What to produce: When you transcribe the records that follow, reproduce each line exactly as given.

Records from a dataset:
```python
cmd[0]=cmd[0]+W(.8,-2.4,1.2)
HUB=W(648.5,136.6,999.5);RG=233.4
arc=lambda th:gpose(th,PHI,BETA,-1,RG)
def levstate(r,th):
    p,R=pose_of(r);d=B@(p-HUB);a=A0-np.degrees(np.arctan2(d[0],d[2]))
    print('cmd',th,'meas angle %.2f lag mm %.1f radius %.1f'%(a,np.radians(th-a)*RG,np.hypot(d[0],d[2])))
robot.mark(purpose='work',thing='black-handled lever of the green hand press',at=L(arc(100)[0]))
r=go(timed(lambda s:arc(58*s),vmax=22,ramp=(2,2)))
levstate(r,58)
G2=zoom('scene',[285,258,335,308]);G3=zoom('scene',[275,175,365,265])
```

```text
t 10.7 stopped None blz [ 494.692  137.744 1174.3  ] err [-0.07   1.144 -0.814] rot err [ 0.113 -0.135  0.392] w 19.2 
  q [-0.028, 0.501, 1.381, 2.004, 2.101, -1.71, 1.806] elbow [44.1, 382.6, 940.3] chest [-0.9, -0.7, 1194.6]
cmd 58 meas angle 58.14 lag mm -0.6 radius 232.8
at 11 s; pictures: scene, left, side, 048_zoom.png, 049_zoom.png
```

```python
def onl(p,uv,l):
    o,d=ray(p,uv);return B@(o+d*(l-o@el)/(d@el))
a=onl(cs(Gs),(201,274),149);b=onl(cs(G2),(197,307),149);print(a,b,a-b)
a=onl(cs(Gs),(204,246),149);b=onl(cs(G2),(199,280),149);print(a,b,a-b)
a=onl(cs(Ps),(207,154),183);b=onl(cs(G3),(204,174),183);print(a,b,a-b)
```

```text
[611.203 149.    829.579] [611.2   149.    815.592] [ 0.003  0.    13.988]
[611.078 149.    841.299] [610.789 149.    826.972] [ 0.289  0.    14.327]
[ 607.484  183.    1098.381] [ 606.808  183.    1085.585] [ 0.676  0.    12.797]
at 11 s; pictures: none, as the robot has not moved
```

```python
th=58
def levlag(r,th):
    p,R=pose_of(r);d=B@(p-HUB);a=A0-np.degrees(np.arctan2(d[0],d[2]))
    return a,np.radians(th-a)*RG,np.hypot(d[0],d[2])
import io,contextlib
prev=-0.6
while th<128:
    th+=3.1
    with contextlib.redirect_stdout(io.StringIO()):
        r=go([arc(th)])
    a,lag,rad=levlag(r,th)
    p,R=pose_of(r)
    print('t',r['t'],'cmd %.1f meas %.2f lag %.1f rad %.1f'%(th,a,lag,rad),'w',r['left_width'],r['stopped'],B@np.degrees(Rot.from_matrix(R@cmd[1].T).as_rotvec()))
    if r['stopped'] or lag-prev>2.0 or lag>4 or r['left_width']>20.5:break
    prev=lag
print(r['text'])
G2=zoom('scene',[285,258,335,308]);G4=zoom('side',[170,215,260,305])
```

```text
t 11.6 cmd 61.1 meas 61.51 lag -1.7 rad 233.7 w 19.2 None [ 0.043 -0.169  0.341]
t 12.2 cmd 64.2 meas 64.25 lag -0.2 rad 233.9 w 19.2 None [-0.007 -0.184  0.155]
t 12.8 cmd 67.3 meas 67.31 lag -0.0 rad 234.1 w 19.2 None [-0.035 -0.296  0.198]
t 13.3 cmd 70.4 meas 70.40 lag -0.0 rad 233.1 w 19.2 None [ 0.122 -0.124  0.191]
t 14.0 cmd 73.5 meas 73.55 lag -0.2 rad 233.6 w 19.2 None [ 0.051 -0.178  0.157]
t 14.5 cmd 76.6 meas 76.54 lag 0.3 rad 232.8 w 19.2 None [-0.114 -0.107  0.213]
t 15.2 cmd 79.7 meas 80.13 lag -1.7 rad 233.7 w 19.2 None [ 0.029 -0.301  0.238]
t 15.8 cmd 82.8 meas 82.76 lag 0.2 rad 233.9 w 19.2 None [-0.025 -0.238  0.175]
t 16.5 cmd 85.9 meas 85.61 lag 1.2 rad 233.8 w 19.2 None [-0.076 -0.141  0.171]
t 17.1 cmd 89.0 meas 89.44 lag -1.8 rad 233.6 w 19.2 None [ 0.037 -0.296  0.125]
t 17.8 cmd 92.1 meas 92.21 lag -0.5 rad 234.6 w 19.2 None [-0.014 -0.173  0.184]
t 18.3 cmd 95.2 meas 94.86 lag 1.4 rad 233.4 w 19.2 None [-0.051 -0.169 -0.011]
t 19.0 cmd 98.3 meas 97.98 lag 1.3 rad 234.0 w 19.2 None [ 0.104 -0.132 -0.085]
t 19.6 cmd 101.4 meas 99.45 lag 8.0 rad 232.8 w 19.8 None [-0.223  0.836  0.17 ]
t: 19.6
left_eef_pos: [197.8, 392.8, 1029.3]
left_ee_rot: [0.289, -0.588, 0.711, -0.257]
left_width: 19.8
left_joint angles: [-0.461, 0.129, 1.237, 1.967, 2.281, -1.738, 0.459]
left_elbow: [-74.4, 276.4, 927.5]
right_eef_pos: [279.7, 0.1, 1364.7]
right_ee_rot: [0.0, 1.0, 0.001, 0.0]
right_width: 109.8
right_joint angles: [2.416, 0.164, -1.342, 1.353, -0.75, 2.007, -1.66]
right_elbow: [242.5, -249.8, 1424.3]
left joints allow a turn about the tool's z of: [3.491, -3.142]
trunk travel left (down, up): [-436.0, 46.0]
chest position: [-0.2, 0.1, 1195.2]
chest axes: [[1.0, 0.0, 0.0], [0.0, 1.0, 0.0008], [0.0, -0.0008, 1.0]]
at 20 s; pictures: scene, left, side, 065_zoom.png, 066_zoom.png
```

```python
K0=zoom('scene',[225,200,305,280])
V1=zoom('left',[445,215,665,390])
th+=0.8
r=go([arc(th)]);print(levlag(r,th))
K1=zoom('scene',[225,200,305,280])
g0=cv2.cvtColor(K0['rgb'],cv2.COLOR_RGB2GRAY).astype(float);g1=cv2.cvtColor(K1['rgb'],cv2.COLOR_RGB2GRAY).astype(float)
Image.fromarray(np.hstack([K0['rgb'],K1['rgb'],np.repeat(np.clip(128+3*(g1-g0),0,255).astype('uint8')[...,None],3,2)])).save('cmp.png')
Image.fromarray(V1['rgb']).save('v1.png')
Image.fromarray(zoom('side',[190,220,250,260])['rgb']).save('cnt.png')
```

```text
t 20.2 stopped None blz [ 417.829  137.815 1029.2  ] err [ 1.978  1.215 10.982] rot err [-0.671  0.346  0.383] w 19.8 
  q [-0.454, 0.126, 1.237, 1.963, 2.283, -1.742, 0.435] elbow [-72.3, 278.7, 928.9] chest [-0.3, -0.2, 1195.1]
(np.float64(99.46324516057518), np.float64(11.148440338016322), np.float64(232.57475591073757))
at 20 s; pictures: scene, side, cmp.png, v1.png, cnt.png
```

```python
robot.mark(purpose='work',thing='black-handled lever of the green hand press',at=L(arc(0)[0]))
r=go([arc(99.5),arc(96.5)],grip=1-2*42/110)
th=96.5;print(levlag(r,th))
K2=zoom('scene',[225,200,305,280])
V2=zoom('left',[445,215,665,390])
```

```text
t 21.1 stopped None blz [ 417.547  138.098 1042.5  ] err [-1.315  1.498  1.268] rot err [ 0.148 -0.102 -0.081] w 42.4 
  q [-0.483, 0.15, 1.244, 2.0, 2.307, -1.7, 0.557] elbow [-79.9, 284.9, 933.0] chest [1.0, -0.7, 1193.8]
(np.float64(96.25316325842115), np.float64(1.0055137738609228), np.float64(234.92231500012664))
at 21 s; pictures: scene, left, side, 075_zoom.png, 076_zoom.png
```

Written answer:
```python
cmd[0]=cmd[0]+W(.8,-2.4,1.2)
HUB=W(648.5,136.6,999.5);RG=233.4
arc=lambda th:gpose(th,PHI,BETA,-1,RG)
def levstate(r,th):
    p,R=pose_of(r);d=B@(p-HUB);a=A0-np.degrees(np.arctan2(d[0],d[2]))
    print('cmd',th,'meas angle %.2f lag mm %.1f radius %.1f'%(a,np.radians(th-a)*RG,np.hypot(d[0],d[2])))
robot.mark(purpose='work',thing='black-handled lever of the green hand press',at=L(arc(100)[0]))
r=go(timed(lambda s:arc(58*s),vmax=22,ramp=(2,2)))
levstate(r,58)
G2=zoom('scene',[285,258,335,308]);G3=zoom('scene',[275,175,365,265])
```

```text
t 10.7 stopped None blz [ 494.692  137.744 1174.3  ] err [-0.07   1.144 -0.814] rot err [ 0.113 -0.135  0.392] w 19.2 
  q [-0.028, 0.501, 1.381, 2.004, 2.101, -1.71, 1.806] elbow [44.1, 382.6, 940.3] chest [-0.9, -0.7, 1194.6]
cmd 58 meas angle 58.14 lag mm -0.6 radius 232.8
at 11 s; pictures: scene, left, side, 048_zoom.png, 049_zoom.png
```

```python
def onl(p,uv,l):
    o,d=ray(p,uv);return B@(o+d*(l-o@el)/(d@el))
a=onl(cs(Gs),(201,274),149);b=onl(cs(G2),(197,307),149);print(a,b,a-b)
a=onl(cs(Gs),(204,246),149);b=onl(cs(G2),(199,280),149);print(a,b,a-b)
a=onl(cs(Ps),(207,154),183);b=onl(cs(G3),(204,174),183);print(a,b,a-b)
```

```text
[611.203 149.    829.579] [611.2   149.    815.592] [ 0.003  0.    13.988]
[611.078 149.    841.299] [610.789 149.    826.972] [ 0.289  0.    14.327]
[ 607.484  183.    1098.381] [ 606.808  183.    1085.585] [ 0.676  0.    12.797]
at 11 s; pictures: none, as the robot has not moved
```

```python
th=58
def levlag(r,th):
    p,R=pose_of(r);d=B@(p-HUB);a=A0-np.degrees(np.arctan2(d[0],d[2]))
    return a,np.radians(th-a)*RG,np.hypot(d[0],d[2])
import io,contextlib
prev=-0.6
while th<128:
    th+=3.1
    with contextlib.redirect_stdout(io.StringIO()):
        r=go([arc(th)])
    a,lag,rad=levlag(r,th)
    p,R=pose_of(r)
    print('t',r['t'],'cmd %.1f meas %.2f lag %.1f rad %.1f'%(th,a,lag,rad),'w',r['left_width'],r['stopped'],B@np.degrees(Rot.from_matrix(R@cmd[1].T).as_rotvec()))
    if r['stopped'] or lag-prev>2.0 or lag>4 or r['left_width']>20.5:break
    prev=lag
print(r['text'])
G2=zoom('scene',[285,258,335,308]);G4=zoom('side',[170,215,260,305])
```

```text
t 11.6 cmd 61.1 meas 61.51 lag -1.7 rad 233.7 w 19.2 None [ 0.043 -0.169  0.341]
t 12.2 cmd 64.2 meas 64.25 lag -0.2 rad 233.9 w 19.2 None [-0.007 -0.184  0.155]
t 12.8 cmd 67.3 meas 67.31 lag -0.0 rad 234.1 w 19.2 None [-0.035 -0.296  0.198]
t 13.3 cmd 70.4 meas 70.40 lag -0.0 rad 233.1 w 19.2 None [ 0.122 -0.124  0.191]
t 14.0 cmd 73.5 meas 73.55 lag -0.2 rad 233.6 w 19.2 None [ 0.051 -0.178  0.157]
t 14.5 cmd 76.6 meas 76.54 lag 0.3 rad 232.8 w 19.2 None [-0.114 -0.107  0.213]
t 15.2 cmd 79.7 meas 80.13 lag -1.7 rad 233.7 w 19.2 None [ 0.029 -0.301  0.238]
t 15.8 cmd 82.8 meas 82.76 lag 0.2 rad 233.9 w 19.2 None [-0.025 -0.238  0.175]
t 16.5 cmd 85.9 meas 85.61 lag 1.2 rad 233.8 w 19.2 None [-0.076 -0.141  0.171]
t 17.1 cmd 89.0 meas 89.44 lag -1.8 rad 233.6 w 19.2 None [ 0.037 -0.296  0.125]
t 17.8 cmd 92.1 meas 92.21 lag -0.5 rad 234.6 w 19.2 None [-0.014 -0.173  0.184]
t 18.3 cmd 95.2 meas 94.86 lag 1.4 rad 233.4 w 19.2 None [-0.051 -0.169 -0.011]
t 19.0 cmd 98.3 meas 97.98 lag 1.3 rad 234.0 w 19.2 None [ 0.104 -0.132 -0.085]
t 19.6 cmd 101.4 meas 99.45 lag 8.0 rad 232.8 w 19.8 None [-0.223  0.836  0.17 ]
t: 19.6
left_eef_pos: [197.8, 392.8, 1029.3]
left_ee_rot: [0.289, -0.588, 0.711, -0.257]
left_width: 19.8
left_joint angles: [-0.461, 0.129, 1.237, 1.967, 2.281, -1.738, 0.459]
left_elbow: [-74.4, 276.4, 927.5]
right_eef_pos: [279.7, 0.1, 1364.7]
right_ee_rot: [0.0, 1.0, 0.001, 0.0]
right_width: 109.8
right_joint angles: [2.416, 0.164, -1.342, 1.353, -0.75, 2.007, -1.66]
right_elbow: [242.5, -249.8, 1424.3]
left joints allow a turn about the tool's z of: [3.491, -3.142]
trunk travel left (down, up): [-436.0, 46.0]
chest position: [-0.2, 0.1, 1195.2]
chest axes: [[1.0, 0.0, 0.0], [0.0, 1.0, 0.0008], [0.0, -0.0008, 1.0]]
at 20 s; pictures: scene, left, side, 065_zoom.png, 066_zoom.png
```

```python
K0=zoom('scene',[225,200,305,280])
V1=zoom('left',[445,215,665,390])
th+=0.8
r=go([arc(th)]);print(levlag(r,th))
K1=zoom('scene',[225,200,305,280])
g0=cv2.cvtColor(K0['rgb'],cv2.COLOR_RGB2GRAY).astype(float);g1=cv2.cvtColor(K1['rgb'],cv2.COLOR_RGB2GRAY).astype(float)
Image.fromarray(np.hstack([K0['rgb'],K1['rgb'],np.repeat(np.clip(128+3*(g1-g0),0,255).astype('uint8')[...,None],3,2)])).save('cmp.png')
Image.fromarray(V1['rgb']).save('v1.png')
Image.fromarray(zoom('side',[190,220,250,260])['rgb']).save('cnt.png')
```

```text
t 20.2 stopped None blz [ 417.829  137.815 1029.2  ] err [ 1.978  1.215 10.982] rot err [-0.671  0.346  0.383] w 19.8 
  q [-0.454, 0.126, 1.237, 1.963, 2.283, -1.742, 0.435] elbow [-72.3, 278.7, 928.9] chest [-0.3, -0.2, 1195.1]
(np.float64(99.46324516057518), np.float64(11.148440338016322), np.float64(232.57475591073757))
at 20 s; pictures: scene, side, cmp.png, v1.png, cnt.png
```

```python
robot.mark(purpose='work',thing='black-handled lever of the green hand press',at=L(arc(0)[0]))
r=go([arc(99.5),arc(96.5)],grip=1-2*42/110)
th=96.5;print(levlag(r,th))
K2=zoom('scene',[225,200,305,280])
V2=zoom('left',[445,215,665,390])
```

```text
t 21.1 stopped None blz [ 417.547  138.098 1042.5  ] err [-1.315  1.498  1.268] rot err [ 0.148 -0.102 -0.081] w 42.4 
  q [-0.483, 0.15, 1.244, 2.0, 2.307, -1.7, 0.557] elbow [-79.9, 284.9, 933.0] chest [1.0, -0.7, 1193.8]
(np.float64(96.25316325842115), np.float64(1.0055137738609228), np.float64(234.92231500012664))
at 21 s; pictures: scene, left, side, 075_zoom.png, 076_zoom.png
```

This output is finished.